Aufgrund dieses Standards wird japanischer Sonnenschutz auf dem internationalen Markt auch häufig beschrieben als:
Unsichtbar, schwerelos, zweite Haut, kaum da.
Der gemeinsame Nenner dieser Worte ist nicht Schutz, sondern nahezu null Existenzgefühl.
Dann kommt das Problem:
Warum kann japanischer Sonnenschutz dieses Gefühl der Unsichtbarkeit erreichen?
I. Die Aufspaltung der Logik des Sonnenschutzes: nicht „Sonnenschutz“ machen, sondern „Hautgefühl“ machen
Wenn man einfach die Logik der weltweiten Entwicklung von Sonnenschutzmitteln vergleicht, wird man feststellen, dass die beiden Wege tatsächlich sehr unterschiedlich sind.
Die europäischen und amerikanischen Systeme tendieren eher dazu, „Schutz zuerst“ zu wählen, und das Hauptziel sind Umgebungen mit starkem Licht im Freien, wie z. B. Strände, Langzeitbelichtung und extreme wasserbeständige Bedingungen. Daher dreht sich das Formeldesign oft um die Stabilität des Lichtschutzfaktors, die Wasserbeständigkeit und die Filmbildungsstärke.

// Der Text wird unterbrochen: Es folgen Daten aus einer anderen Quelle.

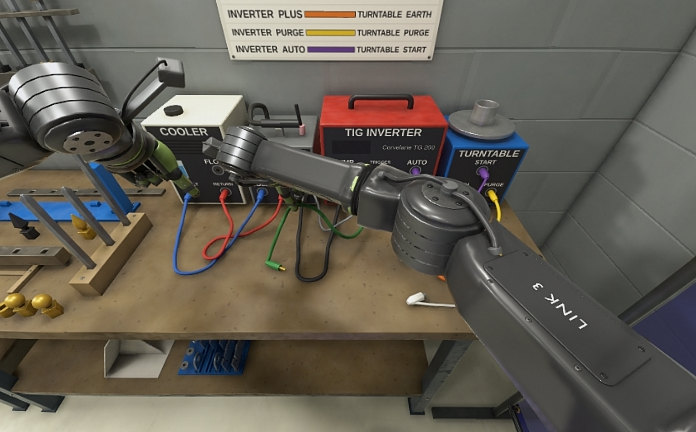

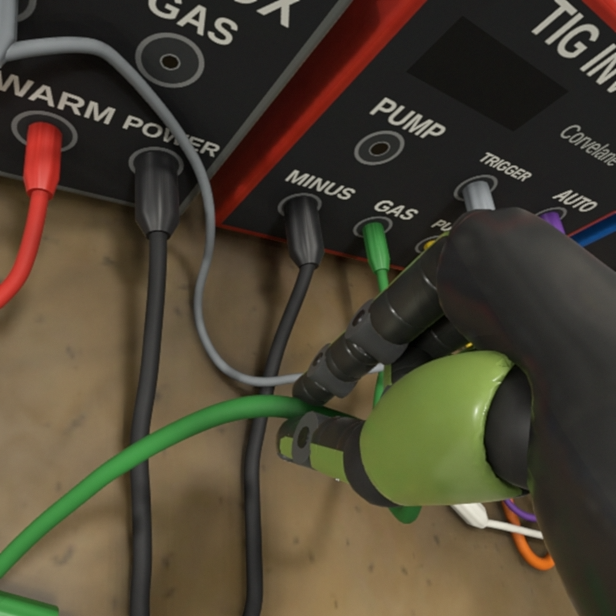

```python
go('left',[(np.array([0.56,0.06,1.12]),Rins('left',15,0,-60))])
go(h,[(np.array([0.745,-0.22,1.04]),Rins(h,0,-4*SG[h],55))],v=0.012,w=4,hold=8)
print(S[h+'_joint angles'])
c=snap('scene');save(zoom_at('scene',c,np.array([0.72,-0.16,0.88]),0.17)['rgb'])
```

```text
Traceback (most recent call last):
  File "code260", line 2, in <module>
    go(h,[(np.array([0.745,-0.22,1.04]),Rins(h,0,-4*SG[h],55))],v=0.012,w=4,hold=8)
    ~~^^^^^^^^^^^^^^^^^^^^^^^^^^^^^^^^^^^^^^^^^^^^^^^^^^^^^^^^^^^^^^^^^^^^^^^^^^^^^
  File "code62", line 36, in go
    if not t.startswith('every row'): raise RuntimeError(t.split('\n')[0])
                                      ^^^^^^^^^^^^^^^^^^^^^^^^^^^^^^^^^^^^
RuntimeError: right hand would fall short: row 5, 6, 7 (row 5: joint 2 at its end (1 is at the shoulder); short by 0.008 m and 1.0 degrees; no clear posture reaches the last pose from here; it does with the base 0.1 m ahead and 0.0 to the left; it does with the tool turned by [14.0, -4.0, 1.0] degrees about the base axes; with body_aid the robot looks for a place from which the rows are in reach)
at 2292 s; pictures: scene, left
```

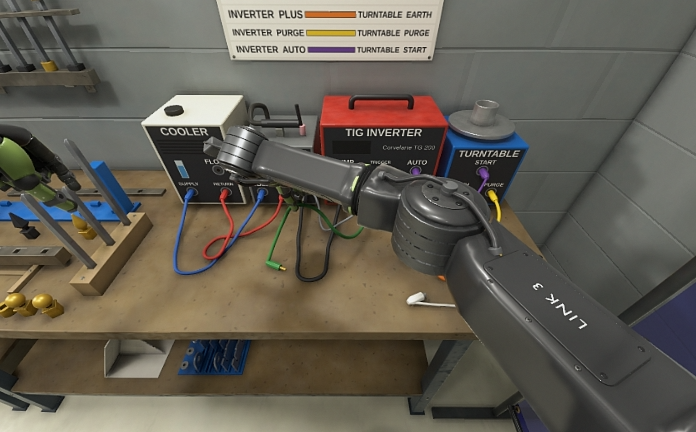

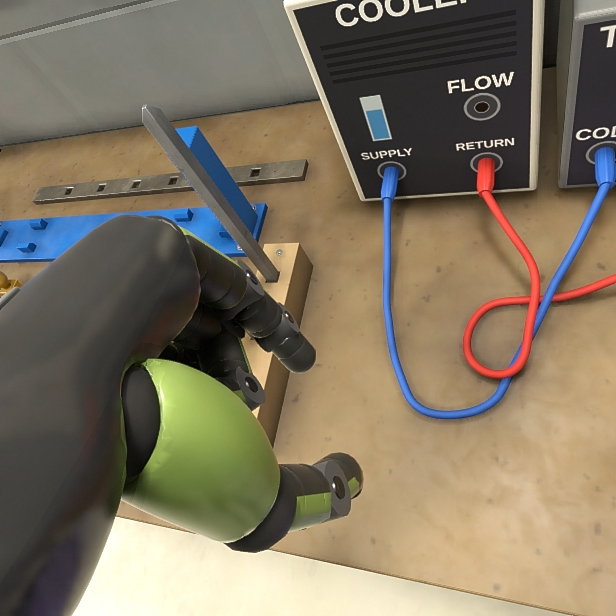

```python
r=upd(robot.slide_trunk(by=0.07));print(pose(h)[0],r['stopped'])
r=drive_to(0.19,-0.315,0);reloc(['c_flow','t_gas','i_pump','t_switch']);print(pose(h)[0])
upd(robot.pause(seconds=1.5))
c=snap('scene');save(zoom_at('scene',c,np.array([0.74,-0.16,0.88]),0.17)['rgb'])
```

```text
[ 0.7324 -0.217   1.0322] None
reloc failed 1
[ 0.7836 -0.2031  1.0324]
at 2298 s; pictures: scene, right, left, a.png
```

Das Schlüsselwort des japanischen Systems liegt eher bei „Daily Wear“, also der Bedeutung von täglichem Tragen.
Die Logik dahinter ist eigentlich sehr direkt:
Wenn Verbraucher nicht bereit sind, es jeden Tag zu verwenden, hat es keinen Sinn, egal wie hoch der Lichtschutzfaktor ist.
Daher wird das F&E-Ziel zu einer sehr abstrakten, aber sehr kritischen Richtung:
Lassen Sie Sonnenschutzmittel „verschwinden“.
Es geht nicht darum, den Schutz zu verringern, sondern darum, die Wahrnehmung zu verringern.
Dieses Konzept hat die Priorität der Formulierungstechnik verändert:
Von der UV-Schutzeffizienz bis zur Optimierung des Hautwahrnehmungspfads.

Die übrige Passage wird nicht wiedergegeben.